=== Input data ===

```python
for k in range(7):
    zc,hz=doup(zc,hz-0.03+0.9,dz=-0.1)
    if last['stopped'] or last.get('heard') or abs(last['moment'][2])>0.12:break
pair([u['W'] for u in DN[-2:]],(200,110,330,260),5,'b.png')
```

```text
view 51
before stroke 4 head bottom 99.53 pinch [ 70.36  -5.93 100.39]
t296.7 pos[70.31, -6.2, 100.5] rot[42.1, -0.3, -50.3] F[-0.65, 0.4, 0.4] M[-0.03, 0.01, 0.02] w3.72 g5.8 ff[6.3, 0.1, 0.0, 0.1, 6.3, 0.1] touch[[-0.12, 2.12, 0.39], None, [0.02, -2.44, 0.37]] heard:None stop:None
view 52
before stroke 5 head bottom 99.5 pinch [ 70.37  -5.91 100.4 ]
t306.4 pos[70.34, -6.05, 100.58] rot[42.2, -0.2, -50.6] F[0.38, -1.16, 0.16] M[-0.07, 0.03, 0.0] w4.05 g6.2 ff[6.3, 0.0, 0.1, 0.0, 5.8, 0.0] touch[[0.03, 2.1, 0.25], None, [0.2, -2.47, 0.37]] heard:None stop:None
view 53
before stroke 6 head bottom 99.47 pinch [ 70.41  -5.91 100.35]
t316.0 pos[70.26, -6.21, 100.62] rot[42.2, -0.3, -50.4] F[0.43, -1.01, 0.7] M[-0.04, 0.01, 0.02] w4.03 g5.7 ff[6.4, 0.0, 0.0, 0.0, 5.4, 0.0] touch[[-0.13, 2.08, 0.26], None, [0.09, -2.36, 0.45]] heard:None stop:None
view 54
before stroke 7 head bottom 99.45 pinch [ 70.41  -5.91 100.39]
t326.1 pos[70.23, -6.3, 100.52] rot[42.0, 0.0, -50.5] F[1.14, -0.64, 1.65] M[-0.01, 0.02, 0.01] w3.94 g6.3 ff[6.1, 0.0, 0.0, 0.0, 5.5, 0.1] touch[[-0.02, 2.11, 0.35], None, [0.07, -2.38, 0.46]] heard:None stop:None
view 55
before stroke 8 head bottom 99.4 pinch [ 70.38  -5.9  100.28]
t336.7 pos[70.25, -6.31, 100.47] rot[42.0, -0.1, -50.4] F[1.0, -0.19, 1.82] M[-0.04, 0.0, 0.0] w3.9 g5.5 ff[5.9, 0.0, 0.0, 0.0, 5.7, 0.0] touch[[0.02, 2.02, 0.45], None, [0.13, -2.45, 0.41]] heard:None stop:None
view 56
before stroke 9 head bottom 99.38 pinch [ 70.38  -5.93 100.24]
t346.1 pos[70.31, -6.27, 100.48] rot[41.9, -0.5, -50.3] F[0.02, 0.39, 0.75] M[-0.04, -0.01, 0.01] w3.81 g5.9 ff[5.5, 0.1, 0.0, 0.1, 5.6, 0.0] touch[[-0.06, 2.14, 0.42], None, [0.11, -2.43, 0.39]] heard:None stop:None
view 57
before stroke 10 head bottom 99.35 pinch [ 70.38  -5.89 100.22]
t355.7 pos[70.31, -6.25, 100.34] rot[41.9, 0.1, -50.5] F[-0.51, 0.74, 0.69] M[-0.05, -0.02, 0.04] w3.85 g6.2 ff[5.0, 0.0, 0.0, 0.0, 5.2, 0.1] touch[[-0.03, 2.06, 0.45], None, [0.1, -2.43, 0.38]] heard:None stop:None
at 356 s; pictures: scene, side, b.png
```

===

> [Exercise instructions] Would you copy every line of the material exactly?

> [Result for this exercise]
```python
for k in range(7):
    zc,hz=doup(zc,hz-0.03+0.9,dz=-0.1)
    if last['stopped'] or last.get('heard') or abs(last['moment'][2])>0.12:break
pair([u['W'] for u in DN[-2:]],(200,110,330,260),5,'b.png')
```

```text
view 51
before stroke 4 head bottom 99.53 pinch [ 70.36  -5.93 100.39]
t296.7 pos[70.31, -6.2, 100.5] rot[42.1, -0.3, -50.3] F[-0.65, 0.4, 0.4] M[-0.03, 0.01, 0.02] w3.72 g5.8 ff[6.3, 0.1, 0.0, 0.1, 6.3, 0.1] touch[[-0.12, 2.12, 0.39], None, [0.02, -2.44, 0.37]] heard:None stop:None
view 52
before stroke 5 head bottom 99.5 pinch [ 70.37  -5.91 100.4 ]
t306.4 pos[70.34, -6.05, 100.58] rot[42.2, -0.2, -50.6] F[0.38, -1.16, 0.16] M[-0.07, 0.03, 0.0] w4.05 g6.2 ff[6.3, 0.0, 0.1, 0.0, 5.8, 0.0] touch[[0.03, 2.1, 0.25], None, [0.2, -2.47, 0.37]] heard:None stop:None
view 53
before stroke 6 head bottom 99.47 pinch [ 70.41  -5.91 100.35]
t316.0 pos[70.26, -6.21, 100.62] rot[42.2, -0.3, -50.4] F[0.43, -1.01, 0.7] M[-0.04, 0.01, 0.02] w4.03 g5.7 ff[6.4, 0.0, 0.0, 0.0, 5.4, 0.0] touch[[-0.13, 2.08, 0.26], None, [0.09, -2.36, 0.45]] heard:None stop:None
view 54
before stroke 7 head bottom 99.45 pinch [ 70.41  -5.91 100.39]
t326.1 pos[70.23, -6.3, 100.52] rot[42.0, 0.0, -50.5] F[1.14, -0.64, 1.65] M[-0.01, 0.02, 0.01] w3.94 g6.3 ff[6.1, 0.0, 0.0, 0.0, 5.5, 0.1] touch[[-0.02, 2.11, 0.35], None, [0.07, -2.38, 0.46]] heard:None stop:None
view 55
before stroke 8 head bottom 99.4 pinch [ 70.38  -5.9  100.28]
t336.7 pos[70.25, -6.31, 100.47] rot[42.0, -0.1, -50.4] F[1.0, -0.19, 1.82] M[-0.04, 0.0, 0.0] w3.9 g5.5 ff[5.9, 0.0, 0.0, 0.0, 5.7, 0.0] touch[[0.02, 2.02, 0.45], None, [0.13, -2.45, 0.41]] heard:None stop:None
view 56
before stroke 9 head bottom 99.38 pinch [ 70.38  -5.93 100.24]
t346.1 pos[70.31, -6.27, 100.48] rot[41.9, -0.5, -50.3] F[0.02, 0.39, 0.75] M[-0.04, -0.01, 0.01] w3.81 g5.9 ff[5.5, 0.1, 0.0, 0.1, 5.6, 0.0] touch[[-0.06, 2.14, 0.42], None, [0.11, -2.43, 0.39]] heard:None stop:None
view 57
before stroke 10 head bottom 99.35 pinch [ 70.38  -5.89 100.22]
t355.7 pos[70.31, -6.25, 100.34] rot[41.9, 0.1, -50.5] F[-0.51, 0.74, 0.69] M[-0.05, -0.02, 0.04] w3.85 g6.2 ff[5.0, 0.0, 0.0, 0.0, 5.2, 0.1] touch[[-0.03, 2.06, 0.45], None, [0.1, -2.43, 0.38]] heard:None stop:None
at 356 s; pictures: scene, side, b.png
```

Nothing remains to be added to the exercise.